1. This appeal arises out of a suit for the recovery of arrears of rent, and, for present purposes, the facts may be thus briefly stated.
2. In February 1904, the defendant executed a kabulyat in favour of the plaintiff, agreeing to occupy 96 bighas of land at a rental of Rs. 220 per annum, and further stipulating that, should he be found at any time to be occupying more land than that specified, he would be liable to pay rent for the excess land at the same rate. The defendant now holds 117 bighas of land, and the suit was brought to recover from him rent for the years 1906 and 1907 at the rate of Rs. 268 par annum.
3. After the execution of the kabulyat, Settlement proceedings were undertaken, and fair and equitable rents were settled under Sections 104 to 104F of the Bengal Tenancy Act, 1885, as it now stands after amendment. A Record of Rights was finally published on the 5th April 1906, and, according to it, the defendant then held 117 bights of land, and the rent fixed for that area was Rs. 220. The lower Appellate Court has come to the conclusion that, in these circumstances, Section 113 of the Tenancy Act was a bar to the recovery by the plaintiff of anything beyond the rate of Rs. 220, and it rejected the plaintiff's claim for additional rent in respect of the alleged excess area.
4. We are unable to agree with the learned District Judge in thinking that Section 113 of the Tenancy Act bars any application. But we are of opinion that the claim was not maintainable on another ground, namely, on the ground that Section 104J of the Tenancy Act renders the entry in the Record of Rights conclusive in this case.

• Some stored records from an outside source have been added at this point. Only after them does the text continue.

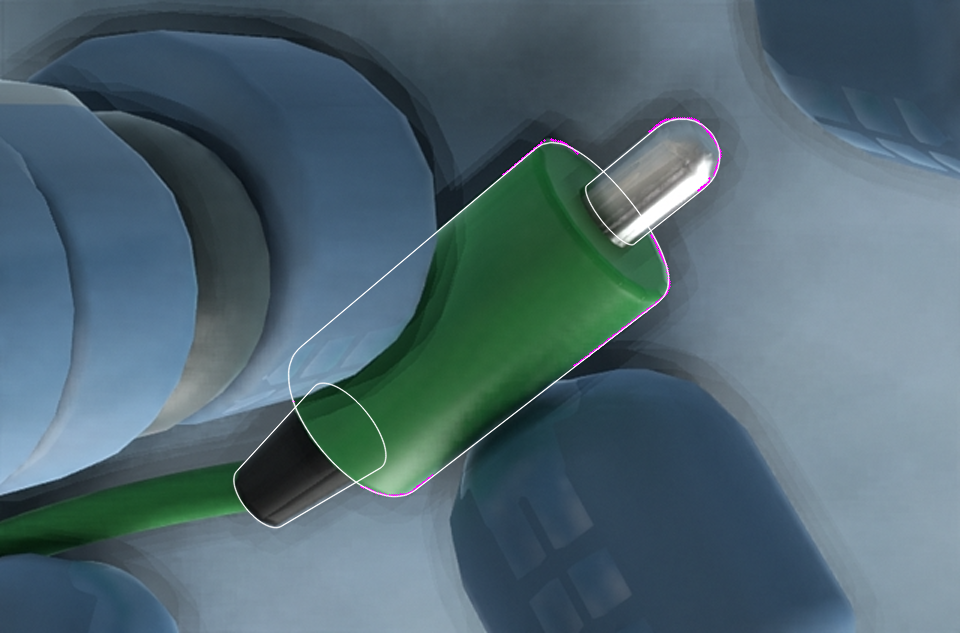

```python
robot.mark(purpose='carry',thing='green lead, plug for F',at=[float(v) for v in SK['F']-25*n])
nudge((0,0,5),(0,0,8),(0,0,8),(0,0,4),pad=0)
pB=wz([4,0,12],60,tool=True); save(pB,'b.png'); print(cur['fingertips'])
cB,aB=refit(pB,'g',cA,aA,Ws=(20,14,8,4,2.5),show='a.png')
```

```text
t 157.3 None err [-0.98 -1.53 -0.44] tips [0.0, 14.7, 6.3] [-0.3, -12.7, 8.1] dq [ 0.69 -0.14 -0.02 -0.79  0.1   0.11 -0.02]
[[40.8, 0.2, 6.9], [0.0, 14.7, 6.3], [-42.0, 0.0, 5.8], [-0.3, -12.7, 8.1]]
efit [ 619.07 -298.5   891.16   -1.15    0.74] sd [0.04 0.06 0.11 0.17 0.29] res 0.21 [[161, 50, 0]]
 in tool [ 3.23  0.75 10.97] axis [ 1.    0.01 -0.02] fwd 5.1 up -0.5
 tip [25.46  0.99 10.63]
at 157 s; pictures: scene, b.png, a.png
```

5. The section just referred to provides that, subject to the provisions of Section 104H, all rents settled under Sections 104 A to 104F, as entered in a Record of Rights finally published under Section 103A, shall be deemed to have been correctly settled and to be fair and equitable rants. It seams to us that the meaning of this is that unless an entry in the Record of Rights, settling a rent in accordance with the provisions of Sections 104A to 104F, has been altered by means of a suit brought as contemplated by Section 104H, the entry shall prevail. In this instance, a suit was brought under Section 104H in respect of the description of the defendant in the Record of Rights, and the. description was altered from that of an occupancy-ryot to that of an under-ryot; but no attempt was made, under the provisions of Section 104 to 104F, to alter the entries as to the rental and the area. The latter entries are, therefore, in the view we take of the section, conclusive, and this we may remark, was the view taken by Stephen and Doss, JJ., in Ambika Charan Chakravarti v. Joy Chandra Ghosh 4 Ind. Cas. 470 : 13 C.W.N. 210. In the result, then the suit was rightly dismissed by the Court of appeal below, and this appeal must be dismissed with costs.